В 1926 году Можаровский с радостью принимает приглашение Саратовского университета, становится его профессором и поселяется с дочерью и сестрой в той самой коммуне будущего Дома ученых. Семья живет на втором этаже, возле комнаты-холла с камином, которой было суждено сыграть важную роль в зарождении будущего клубного содружества ученых. Именно здесь профессор Можаровский в полной мере раскроет свой талант «души общества».

Комната считалась детской. Шум и гам бесконечной ребячьей возни стихал лишь к вечеру. Нередко после ужина на полу расстилался большой ковер, на него усаживались дети, взрослые – на стулья вдоль стен. Борис Александрович садился за пианино и начинался «необыкновенный концерт». Взрослые пели, танцевали, придумывали различные конкурсы и вообще вели себя как дети. Как-то раз Можаровский принес в комнату «волшебный фонарь», в котором вместо пленки была заряжена лента тонкой кальки. На нее предварительно пером и акварелью он нанес свои рисунки. В основном это были иллюстрации к забавным случаям из геологической практики. Показ картинок сопровождался юмористическими комментариями в стихах. В представление включились другие коллеги – все хохотали до слез над проделками немолодых уже, в общем-то, профессоров.

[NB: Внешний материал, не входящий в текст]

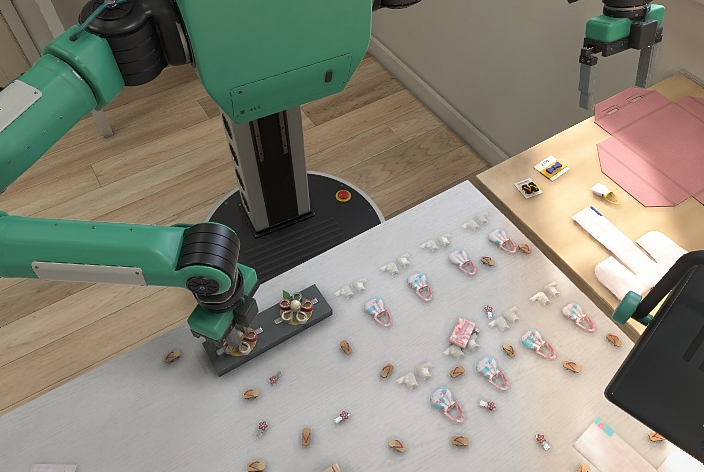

Много раз заглядывал на эти посиделки заведующий кафедрой госпитальной хирургии университета Сергей Иванович Спасокукоцкий – старый знакомый одного из членов коммуны, тогдашнего директора краеведческого музея, профессора-археолога Павла Сергеевича Рыкова. Сын Рыкова Сергей Павлович рассказывал мне со слов отца, что будущее медицинское светило все время боялся, как бы у него не «поперли» калоши, и всегда держал их при себе.

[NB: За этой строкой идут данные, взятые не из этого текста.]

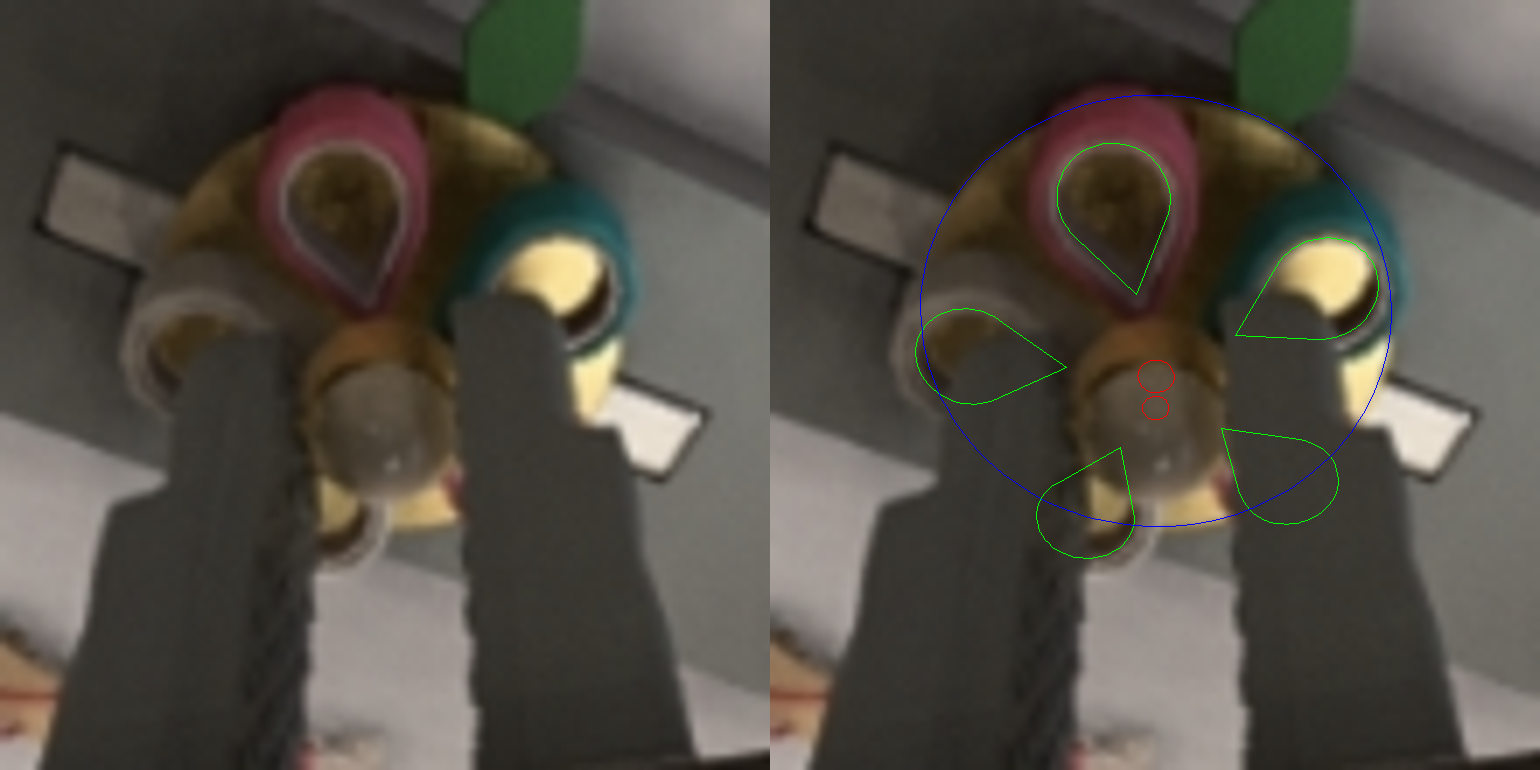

В 1938 году Рыкова осудят по обвинению в «подготовке к свержению советской власти и реставрации капитализма» на 10 лет исправительно-трудовых лагерей. Он умрет во ВладЛаге в 1942 году. Спасокукоцкий счастливо избежит репрессий – еще в 1926 году он примет предложение Второго московского медицинского института имени Пирогова и станет создателем советской клинической школы. Можаровский, несмотря на все свои заслуги, по словам дочери, ждал ареста до самой смерти. Он принял под свое крыло сына опального Рыкова, и Сергей Павлович стал одним из его любимых учеников. Летом 1948 года студент Рыков вернется с практики, из астраханских степей. В подарок он привезет огромный полосатый арбуз и уже на пристани узнает о внезапной смерти учителя в тесной комнате того самого «дома ученых»... Впоследствии Рыков будет много лет работать на кафедре минералогии.

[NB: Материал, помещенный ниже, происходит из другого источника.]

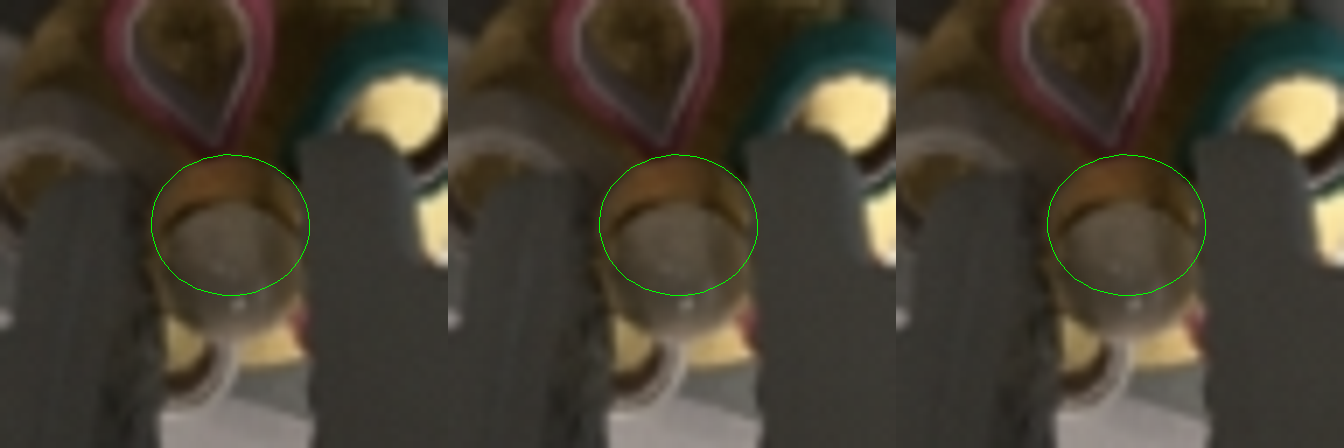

Примечательно, что, возглавив кафедру геологии университета, Можаровский поставил перед собой задачу сделать ее научным центром, который объединил бы усилия геологов Юго-Востока, явился бы настоящей «кузницей кадров» региона. И он блестяще справляется с этой задачей. Борис Александрович был в высшей степени наделен способностью связывать в единый эпический рассказ эпизоды великой биографии Земли. Этим даром, а также глубоким разносторонним образованием и высокой культурой, унаследованной им еще от дореволюционной московской профессуры, была отмечена любая сторона его деятельности. Несомненно, он был ученым, в равной степени приверженным и «алгебре», и «гармонии». Многие саратовские геологи находили потом в своих первых студенческих конспектах строки гётевского «Фауста» и вспоминали, что именно от Можаровского узнали про гениального немецкого поэта, который был еще и незаурядным минералогом.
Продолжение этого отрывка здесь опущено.